On June 28, California enacted the Consumer Privacy Act (S.B. 375). It seeks to protect the data privacy of technology users and others by imposing new rules on companies that gather, use, and share personal data. As we have explained, while this law is a step forward, it also has important flaws that must be fixed. The law does not go into effect until January 2020, which means privacy advocates like EFF have 18 months to fix those flaws and strengthen it.

However, some are attempting to use this window of time to undermine the privacy protections in the law. Already, dozens of business groups, led by the California Chamber of Commerce, have asked legislators for immediate and far-reaching changes that would terminate many of the law’s critical safeguards.

The privacy and social justice communities quickly pushed back, urging legislators to reject the Chamber’s ill-considered proposals.

Most importantly, many of the Chamber’s proposals would harm the data privacy of 40 million Californians. For example, the Act creates a “right to know,” meaning a right for users to learn the “specific pieces” of personal information that a company has collected about them. The Chamber would delete this term, leaving users with a far weaker right to learn what general “categories” of information a company collected about them. This is not enough.

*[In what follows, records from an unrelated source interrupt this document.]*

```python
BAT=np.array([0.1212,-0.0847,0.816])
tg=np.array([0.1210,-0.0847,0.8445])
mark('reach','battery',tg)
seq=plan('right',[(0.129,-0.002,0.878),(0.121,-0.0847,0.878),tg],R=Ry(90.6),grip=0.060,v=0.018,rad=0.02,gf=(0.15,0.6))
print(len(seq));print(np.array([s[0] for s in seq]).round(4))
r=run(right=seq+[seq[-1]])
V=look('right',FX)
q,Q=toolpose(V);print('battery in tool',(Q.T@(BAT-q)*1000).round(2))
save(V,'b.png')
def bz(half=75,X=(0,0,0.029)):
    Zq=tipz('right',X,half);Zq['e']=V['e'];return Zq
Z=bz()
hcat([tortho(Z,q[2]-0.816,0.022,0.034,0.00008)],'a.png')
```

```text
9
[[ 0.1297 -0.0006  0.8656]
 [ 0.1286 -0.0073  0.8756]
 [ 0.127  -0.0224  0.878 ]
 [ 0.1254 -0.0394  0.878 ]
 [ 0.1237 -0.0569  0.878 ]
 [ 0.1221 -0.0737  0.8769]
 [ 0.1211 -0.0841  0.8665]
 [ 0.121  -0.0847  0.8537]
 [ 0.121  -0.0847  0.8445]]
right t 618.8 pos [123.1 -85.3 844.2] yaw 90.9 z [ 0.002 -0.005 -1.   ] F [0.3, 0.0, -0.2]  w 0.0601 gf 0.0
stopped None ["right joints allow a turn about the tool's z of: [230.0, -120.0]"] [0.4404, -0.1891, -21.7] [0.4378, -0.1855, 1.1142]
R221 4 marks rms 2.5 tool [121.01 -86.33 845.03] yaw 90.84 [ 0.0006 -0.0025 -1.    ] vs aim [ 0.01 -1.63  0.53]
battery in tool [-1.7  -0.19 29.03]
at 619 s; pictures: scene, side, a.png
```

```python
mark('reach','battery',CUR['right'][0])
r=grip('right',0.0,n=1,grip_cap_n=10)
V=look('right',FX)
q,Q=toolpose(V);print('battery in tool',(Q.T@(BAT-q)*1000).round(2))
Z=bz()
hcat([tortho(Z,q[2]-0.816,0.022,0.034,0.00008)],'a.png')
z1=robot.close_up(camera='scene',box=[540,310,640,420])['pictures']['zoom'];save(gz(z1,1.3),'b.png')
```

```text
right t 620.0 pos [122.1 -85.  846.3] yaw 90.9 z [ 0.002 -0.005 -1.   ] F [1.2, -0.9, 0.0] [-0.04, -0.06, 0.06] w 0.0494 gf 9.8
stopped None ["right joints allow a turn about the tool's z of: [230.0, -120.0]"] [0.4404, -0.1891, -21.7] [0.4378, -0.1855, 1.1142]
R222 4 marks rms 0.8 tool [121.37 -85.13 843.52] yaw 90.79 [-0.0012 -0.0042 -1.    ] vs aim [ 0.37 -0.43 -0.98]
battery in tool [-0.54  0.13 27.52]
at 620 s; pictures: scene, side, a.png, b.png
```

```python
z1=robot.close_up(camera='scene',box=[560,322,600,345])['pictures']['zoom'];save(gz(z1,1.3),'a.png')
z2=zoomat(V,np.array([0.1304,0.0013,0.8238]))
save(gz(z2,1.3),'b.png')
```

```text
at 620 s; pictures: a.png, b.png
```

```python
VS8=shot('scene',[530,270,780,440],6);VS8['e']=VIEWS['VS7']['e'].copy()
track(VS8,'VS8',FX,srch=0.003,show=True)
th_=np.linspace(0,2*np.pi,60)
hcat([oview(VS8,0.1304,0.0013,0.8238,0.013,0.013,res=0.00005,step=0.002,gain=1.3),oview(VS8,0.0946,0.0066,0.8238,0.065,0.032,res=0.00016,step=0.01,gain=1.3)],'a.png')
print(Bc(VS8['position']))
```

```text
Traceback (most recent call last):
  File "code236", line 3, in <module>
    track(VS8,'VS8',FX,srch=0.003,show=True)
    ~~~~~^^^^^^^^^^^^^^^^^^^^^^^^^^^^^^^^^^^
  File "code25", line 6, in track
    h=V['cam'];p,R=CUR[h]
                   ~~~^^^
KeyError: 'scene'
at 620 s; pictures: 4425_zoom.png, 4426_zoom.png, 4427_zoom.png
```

For example, users should be able to learn exactly what information about their browsing history was harvested by a company—not just that the company monitored their browsing history.

Moreover, the Chamber seeks to delete the law’s “data portability” provision, meaning the right of users in certain circumstances to obtain a copy of their personal data in a portable form. This enables users to self-publish their data, to better understand their relationship with the companies that gather and monetize their data, and to transfer their data to a competitor company. It is a critical measure that should not be repealed.

The Chamber’s demands also contradict the sensible legislative timetable preferred by some California lawmakers. These legislators want to limit the dwindling 2018 legislative session to technical corrections to the law, and defer consideration of any substantive changes (including proposals to strengthen or weaken the law) until the full legislative session in 2019. Yet most of the Chamber’s proposals are substantive. Rushing such proposals through this legislative term would limit opportunities for debate and review, and diminish legislators’ opportunity to seek input from experts and the public.

In the months and years to come, EFF will not just play defense: we will also work to strengthen the law. Among other things, we want to limit companies from collecting users’ personal information absent their prior opt-in consent, strengthen the existing consent requirement for data sales, delete a provision allowing companies to charge more from customers who exercise their privacy rights, and ensure that users can sue companies that violate their privacy rights. We must improve the law, not undermine it.

Read our coalition’s letter against the Chamber’s proposal.

Our allies in this coalition effort are Common Sense Kids Action, ACLU of California, Access Humboldt, Berkeley Media Studies Group, CalPIRG, Campaign for a Commercial-Free Childhood, Center for Digital Democracy, Center for Media Justice, Color of Change, Consumer Action, Consumer Federation of America, Consumer Federation of California, Consumer Watchdog, Consumers Union, Digital Privacy Alliance, Media Alliance, National Consumer League, Privacy Rights Clearinghouse, and Public Knowledge.